Retail Surprise: Luxury Beats Discounters

Posted by: Ben Steverman on July 8, 2010

Many investors and analysts had expected discount retailers to do well last month. At a time when the U.S. economic recovery appears to be slowing, it makes sense that shoppers would be looking for bargains.

Apparently not. The most striking trend in June retail sales figures released today is by how much pricier department stores and luxury retailers beat expectations. Discounters, meanwhile, largely disappointed investors.

Bloomberg News reports:

Sales at Nordstrom [JWN], the U.S. department-store chain with more than 100 locations, jumped 14.1 percent at stores open at least a year, more than the 9.1 percent average estimate from Retail Metrics. Sales at J.C. Penney [JCP], the third-largest U.S. department store, climbed 4.5 percent, compared with a 3.7 percent projection. Macy’s [M], the No. 2 department store, rose 6.5 percent, also topping estimates.

Overall in June, same-store sales at department stores rose 5.9%, according to the International Council of Shopping Centers, and same-store sales rocketed 8.8% higher at luxury chains. Discount stores, meanwhile, saw sales rise 2%.

The Gap (GPS) demonstrates the trend, with different results at its chains aimed at high- and low-end consumers. Its pricier Banana Republic chain reported a 6% increase in same-store sales, just slightly below the 6.9% Wall Street was expecting, according to Retail Metrics. But discount chain Old Navy reported flat sales, even though analysts were expecting a 4.9% sales increase.

Compared to the rest of the retail universe, dollar stores continue to do pretty well serving the unemployed and others looking for deep discounts. Family Dollar Stores (FDO), which reported earnings on July 7, said same-store sales rose an estimated 5.5% in June. But, investors were clearly disappointed with the results and the chain’s outlook for the coming quarter. The stock fell 8.1% on July 7.

“The environment remains challenging for consumers,” Family Dollar chief financial officer Kenneth T. Smith told analysts.
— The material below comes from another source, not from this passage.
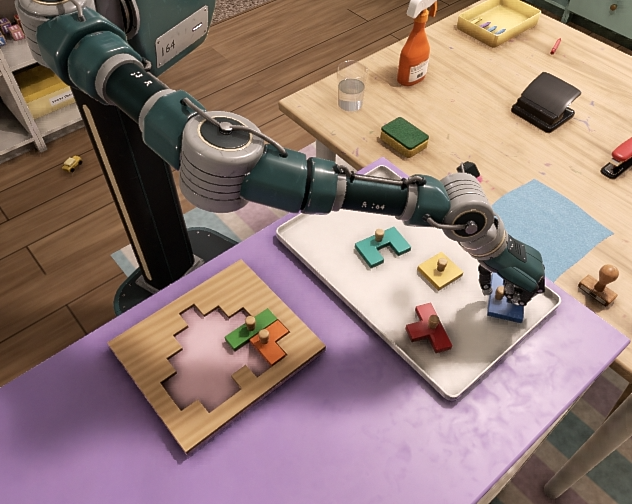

One problem for lower-end consumers cited by Family Dollar executives is uncertainty about the extension of benefits for the unemployed.
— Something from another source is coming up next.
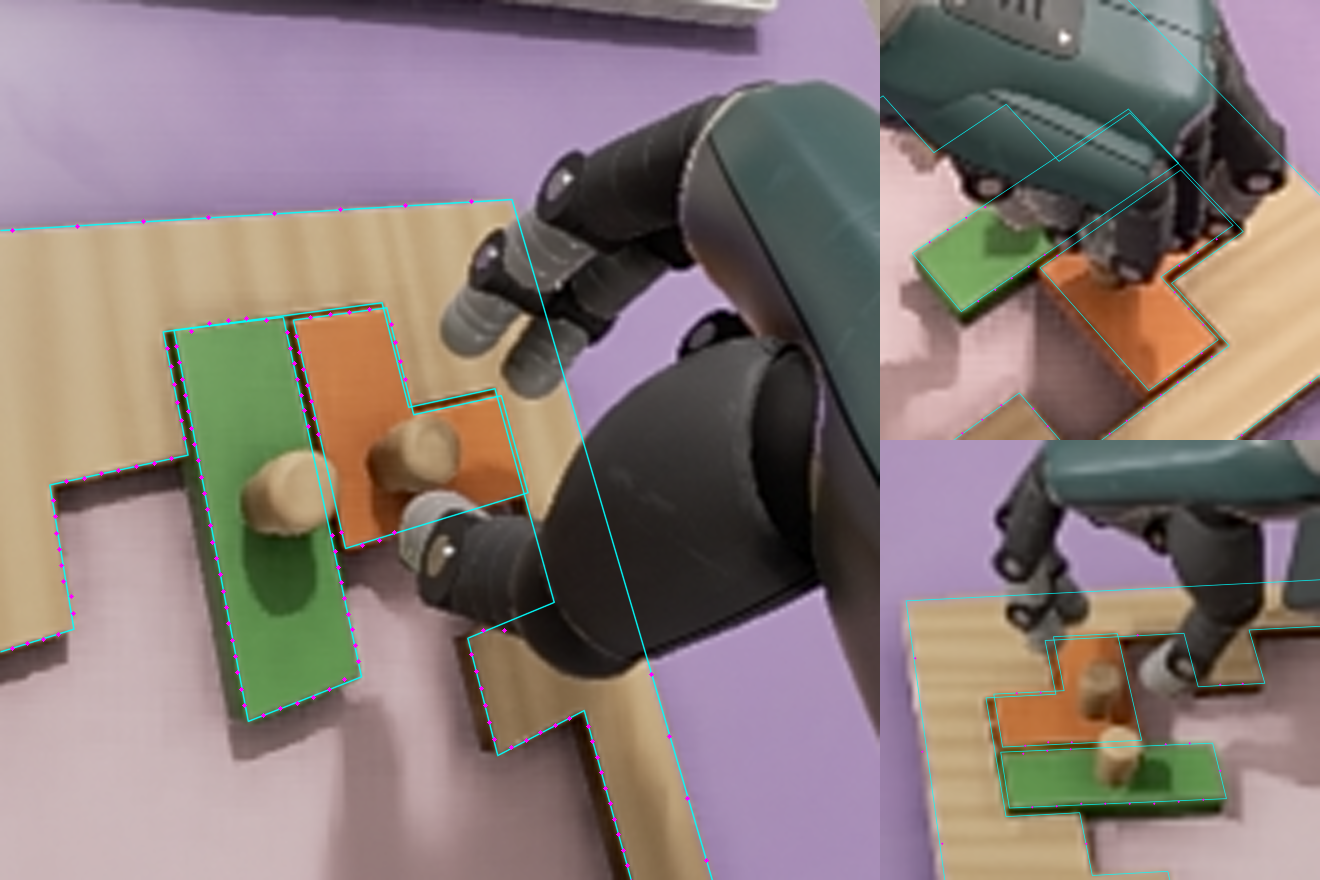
Another factor could be keeping a lid on lower-income spending: Rather than shopping, heavily indebted consumers are paying off credit cards and other debts. In data released July 8, credit to consumers fell $9.1 billion in May and $14.9 billion in April. Writes Ward McCarthy, chief financial economist at Jefferies Economics:

Consumers have been rebalancing balance sheets by paying down debt and increasing savings. As long as credit continues to contract at this pace, the prospects for a large increase in consumer spending are slim.

Many luxury consumers seem to be coming back to the malls without these constraints. As Bloomberg News notes, Tiffany & Co. (TIF) chief financial officer James Fernandez told an investment conference on June 30: “Our customers in the U.S. are feeling more confident than a year ago, tied to improved levels of net worth.”

While unemployment remains high, the economy is slowly improving. At a time like this, we may see an increasing split in attitudes between those who feel starved of cash (especially the unemployed and underemployed) and those who feel increasingly confident about their economic standing.

Reader Comments

Gigi Karmous-Edwards

July 9, 2010 9:40 AM

Excellent story on the luxury market. Looking forward to the comeback.

Strategery

July 9, 2010 9:37 PM

Duh. The rich keep getting richer, everyone else is becoming poorer. This is mirrored in retail sales.

Frank

July 10, 2010 10:49 AM

Just wondering if there is data for id theft purchases made during this increase of sales in the 'luxury market'?

Steven Dennis

July 12, 2010 11:22 AM

From my experience at Neiman Marcus and now as a consultant I don't find it surprising at all that luxury is beating discounters. There are two primary reasons for this. First, the high end retailers are comparing against very soft numbers as they experienced precipitous declines in the year earlier. Second, a large portion of the high end is driven by very wealthy customers who never really lost the capacity to spend but did cut back for more social reasons. As they return (mostly) to their prior spending habits they are going to drive a large part of the rebound.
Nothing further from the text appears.